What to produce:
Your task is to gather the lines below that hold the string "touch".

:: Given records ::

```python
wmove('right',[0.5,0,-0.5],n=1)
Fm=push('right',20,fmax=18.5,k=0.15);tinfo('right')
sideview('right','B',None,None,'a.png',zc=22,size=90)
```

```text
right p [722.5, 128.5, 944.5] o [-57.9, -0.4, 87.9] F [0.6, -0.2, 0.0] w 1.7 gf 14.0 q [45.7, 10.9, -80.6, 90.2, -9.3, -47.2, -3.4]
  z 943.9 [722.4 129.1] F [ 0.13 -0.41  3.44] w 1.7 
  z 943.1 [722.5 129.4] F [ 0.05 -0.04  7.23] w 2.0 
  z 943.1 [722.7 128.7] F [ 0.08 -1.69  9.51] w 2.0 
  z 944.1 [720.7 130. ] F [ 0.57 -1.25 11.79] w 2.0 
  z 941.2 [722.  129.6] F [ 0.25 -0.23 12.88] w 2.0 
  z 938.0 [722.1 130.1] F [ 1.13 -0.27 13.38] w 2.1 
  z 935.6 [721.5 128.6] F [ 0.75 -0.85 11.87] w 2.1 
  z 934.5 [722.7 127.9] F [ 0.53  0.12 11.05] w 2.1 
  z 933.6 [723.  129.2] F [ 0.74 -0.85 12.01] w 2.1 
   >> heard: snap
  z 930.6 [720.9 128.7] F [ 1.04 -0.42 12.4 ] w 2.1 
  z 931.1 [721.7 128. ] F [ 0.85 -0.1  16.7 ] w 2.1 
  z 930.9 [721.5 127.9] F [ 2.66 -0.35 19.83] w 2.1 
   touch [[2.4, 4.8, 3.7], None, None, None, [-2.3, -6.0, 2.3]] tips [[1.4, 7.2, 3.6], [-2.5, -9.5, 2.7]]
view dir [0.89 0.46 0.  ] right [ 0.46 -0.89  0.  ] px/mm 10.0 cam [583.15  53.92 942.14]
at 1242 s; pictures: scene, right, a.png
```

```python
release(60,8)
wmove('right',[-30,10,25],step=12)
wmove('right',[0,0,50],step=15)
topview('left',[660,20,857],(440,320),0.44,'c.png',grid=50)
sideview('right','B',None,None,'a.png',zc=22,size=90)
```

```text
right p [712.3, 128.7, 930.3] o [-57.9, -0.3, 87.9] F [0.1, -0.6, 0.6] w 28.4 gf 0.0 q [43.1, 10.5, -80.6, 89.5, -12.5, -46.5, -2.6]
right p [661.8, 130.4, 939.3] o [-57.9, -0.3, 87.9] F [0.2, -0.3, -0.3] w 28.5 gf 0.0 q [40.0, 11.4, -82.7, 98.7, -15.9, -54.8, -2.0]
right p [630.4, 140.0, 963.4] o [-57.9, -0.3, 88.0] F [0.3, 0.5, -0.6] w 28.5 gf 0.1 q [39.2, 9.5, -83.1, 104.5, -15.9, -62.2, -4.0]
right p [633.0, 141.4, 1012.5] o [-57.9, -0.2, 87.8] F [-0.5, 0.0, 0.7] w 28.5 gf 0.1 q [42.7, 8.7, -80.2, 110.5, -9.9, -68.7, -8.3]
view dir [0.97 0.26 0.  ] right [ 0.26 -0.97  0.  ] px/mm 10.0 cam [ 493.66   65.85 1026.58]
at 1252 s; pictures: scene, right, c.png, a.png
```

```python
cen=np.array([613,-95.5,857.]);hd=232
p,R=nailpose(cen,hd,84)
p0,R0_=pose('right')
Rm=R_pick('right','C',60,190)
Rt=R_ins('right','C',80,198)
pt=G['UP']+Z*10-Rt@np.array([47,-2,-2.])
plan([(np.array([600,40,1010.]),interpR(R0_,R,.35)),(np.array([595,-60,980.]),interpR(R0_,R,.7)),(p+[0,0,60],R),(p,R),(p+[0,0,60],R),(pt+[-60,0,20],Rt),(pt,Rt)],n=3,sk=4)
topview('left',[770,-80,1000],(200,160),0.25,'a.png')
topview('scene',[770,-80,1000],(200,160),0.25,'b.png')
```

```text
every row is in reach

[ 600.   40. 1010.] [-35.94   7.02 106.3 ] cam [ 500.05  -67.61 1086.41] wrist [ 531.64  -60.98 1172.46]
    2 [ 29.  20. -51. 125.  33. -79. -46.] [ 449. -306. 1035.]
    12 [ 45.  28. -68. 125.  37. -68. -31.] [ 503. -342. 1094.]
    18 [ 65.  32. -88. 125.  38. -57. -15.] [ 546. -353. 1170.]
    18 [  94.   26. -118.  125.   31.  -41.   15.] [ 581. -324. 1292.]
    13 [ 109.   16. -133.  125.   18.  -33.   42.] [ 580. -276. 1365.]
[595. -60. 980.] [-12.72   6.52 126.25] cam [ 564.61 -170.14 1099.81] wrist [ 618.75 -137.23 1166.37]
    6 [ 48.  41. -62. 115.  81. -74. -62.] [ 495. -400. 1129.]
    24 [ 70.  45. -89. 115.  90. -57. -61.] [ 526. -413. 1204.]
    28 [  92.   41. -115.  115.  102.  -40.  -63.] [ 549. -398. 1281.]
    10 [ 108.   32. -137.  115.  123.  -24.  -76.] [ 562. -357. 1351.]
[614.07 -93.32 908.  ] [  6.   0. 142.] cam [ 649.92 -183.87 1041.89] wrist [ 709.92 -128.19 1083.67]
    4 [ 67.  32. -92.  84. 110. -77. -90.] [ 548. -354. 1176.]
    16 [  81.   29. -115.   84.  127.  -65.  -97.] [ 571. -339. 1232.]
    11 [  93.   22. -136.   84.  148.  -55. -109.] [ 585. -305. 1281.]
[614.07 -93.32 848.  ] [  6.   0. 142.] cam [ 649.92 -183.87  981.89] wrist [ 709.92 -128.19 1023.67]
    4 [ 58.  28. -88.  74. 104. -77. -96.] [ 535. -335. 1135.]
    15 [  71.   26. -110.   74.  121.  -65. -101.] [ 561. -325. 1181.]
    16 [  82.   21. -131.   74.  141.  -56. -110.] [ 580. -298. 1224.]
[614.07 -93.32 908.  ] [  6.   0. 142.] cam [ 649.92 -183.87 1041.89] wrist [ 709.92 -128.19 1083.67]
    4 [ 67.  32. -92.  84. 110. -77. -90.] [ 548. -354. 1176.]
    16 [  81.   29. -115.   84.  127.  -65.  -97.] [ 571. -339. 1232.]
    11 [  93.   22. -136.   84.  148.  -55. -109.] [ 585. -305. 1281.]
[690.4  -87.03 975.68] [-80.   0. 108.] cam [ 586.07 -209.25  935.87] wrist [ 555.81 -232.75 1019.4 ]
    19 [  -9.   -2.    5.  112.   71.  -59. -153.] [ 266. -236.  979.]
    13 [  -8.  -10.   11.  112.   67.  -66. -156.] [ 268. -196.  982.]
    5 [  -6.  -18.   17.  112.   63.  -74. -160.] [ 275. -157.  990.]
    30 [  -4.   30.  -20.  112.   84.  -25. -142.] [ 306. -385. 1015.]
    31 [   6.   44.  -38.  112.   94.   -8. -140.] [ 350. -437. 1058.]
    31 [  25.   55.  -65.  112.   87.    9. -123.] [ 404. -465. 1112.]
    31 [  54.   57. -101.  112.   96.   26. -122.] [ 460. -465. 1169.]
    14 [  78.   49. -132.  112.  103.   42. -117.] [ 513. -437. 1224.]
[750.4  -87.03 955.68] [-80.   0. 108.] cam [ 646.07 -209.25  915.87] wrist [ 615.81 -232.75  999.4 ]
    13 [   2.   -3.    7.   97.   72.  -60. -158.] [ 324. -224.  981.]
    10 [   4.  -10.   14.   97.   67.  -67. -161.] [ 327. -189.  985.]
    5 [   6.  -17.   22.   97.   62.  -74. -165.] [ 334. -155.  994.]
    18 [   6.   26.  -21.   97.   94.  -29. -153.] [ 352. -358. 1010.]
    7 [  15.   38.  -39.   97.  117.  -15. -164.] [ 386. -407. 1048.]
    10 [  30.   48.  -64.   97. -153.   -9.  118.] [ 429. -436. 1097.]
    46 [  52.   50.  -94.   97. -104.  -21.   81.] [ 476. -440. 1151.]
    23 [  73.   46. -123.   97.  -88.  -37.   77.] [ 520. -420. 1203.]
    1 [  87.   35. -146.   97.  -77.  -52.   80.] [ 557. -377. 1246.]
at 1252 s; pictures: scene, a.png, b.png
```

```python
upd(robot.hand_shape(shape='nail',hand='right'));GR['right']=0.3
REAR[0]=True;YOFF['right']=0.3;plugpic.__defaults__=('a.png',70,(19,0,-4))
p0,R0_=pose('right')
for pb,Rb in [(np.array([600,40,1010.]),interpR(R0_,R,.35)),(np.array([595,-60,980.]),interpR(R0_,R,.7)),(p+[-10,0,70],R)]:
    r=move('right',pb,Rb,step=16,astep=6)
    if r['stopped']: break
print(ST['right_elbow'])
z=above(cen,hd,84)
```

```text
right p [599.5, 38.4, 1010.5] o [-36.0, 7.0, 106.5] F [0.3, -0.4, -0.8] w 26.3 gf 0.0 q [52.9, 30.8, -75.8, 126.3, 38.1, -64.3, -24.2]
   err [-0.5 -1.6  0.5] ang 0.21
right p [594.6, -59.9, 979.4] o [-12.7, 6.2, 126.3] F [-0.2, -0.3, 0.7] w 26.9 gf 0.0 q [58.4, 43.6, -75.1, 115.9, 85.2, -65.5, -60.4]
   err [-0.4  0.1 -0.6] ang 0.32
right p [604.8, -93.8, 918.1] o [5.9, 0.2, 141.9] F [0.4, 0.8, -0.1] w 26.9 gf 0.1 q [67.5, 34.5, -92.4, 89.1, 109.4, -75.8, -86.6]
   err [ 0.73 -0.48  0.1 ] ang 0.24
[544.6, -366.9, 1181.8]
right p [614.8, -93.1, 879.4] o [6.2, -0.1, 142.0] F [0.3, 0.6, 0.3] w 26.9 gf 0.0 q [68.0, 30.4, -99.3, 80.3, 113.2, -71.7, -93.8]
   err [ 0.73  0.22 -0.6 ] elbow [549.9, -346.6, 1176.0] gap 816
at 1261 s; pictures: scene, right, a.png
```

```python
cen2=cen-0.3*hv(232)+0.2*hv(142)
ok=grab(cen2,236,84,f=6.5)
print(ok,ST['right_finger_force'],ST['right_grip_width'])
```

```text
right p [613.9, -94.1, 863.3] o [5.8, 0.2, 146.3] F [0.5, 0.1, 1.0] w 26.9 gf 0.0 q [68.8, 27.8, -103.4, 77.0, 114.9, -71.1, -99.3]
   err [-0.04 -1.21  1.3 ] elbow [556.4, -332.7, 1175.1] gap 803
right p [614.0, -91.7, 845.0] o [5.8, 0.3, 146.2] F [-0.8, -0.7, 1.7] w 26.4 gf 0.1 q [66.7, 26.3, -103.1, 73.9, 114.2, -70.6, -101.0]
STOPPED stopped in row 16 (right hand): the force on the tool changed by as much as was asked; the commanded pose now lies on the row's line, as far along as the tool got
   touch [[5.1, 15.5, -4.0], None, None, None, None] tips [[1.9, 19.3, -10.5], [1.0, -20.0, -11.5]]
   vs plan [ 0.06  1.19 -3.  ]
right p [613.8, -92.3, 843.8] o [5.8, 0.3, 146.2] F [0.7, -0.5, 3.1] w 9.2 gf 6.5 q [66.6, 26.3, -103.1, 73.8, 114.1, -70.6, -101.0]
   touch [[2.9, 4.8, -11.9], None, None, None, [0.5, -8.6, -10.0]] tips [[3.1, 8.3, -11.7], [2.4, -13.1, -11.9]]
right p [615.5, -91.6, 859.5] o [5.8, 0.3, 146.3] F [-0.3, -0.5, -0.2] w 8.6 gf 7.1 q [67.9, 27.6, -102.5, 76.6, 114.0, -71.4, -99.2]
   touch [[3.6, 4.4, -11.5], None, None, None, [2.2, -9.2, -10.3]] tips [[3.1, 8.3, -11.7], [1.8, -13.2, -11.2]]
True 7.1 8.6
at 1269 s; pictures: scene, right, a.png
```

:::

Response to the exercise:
   touch [[2.4, 4.8, 3.7], None, None, None, [-2.3, -6.0, 2.3]] tips [[1.4, 7.2, 3.6], [-2.5, -9.5, 2.7]]
   touch [[5.1, 15.5, -4.0], None, None, None, None] tips [[1.9, 19.3, -10.5], [1.0, -20.0, -11.5]]
   touch [[2.9, 4.8, -11.9], None, None, None, [0.5, -8.6, -10.0]] tips [[3.1, 8.3, -11.7], [2.4, -13.1, -11.9]]
   touch [[3.6, 4.4, -11.5], None, None, None, [2.2, -9.2, -10.3]] tips [[3.1, 8.3, -11.7], [1.8, -13.2, -11.2]]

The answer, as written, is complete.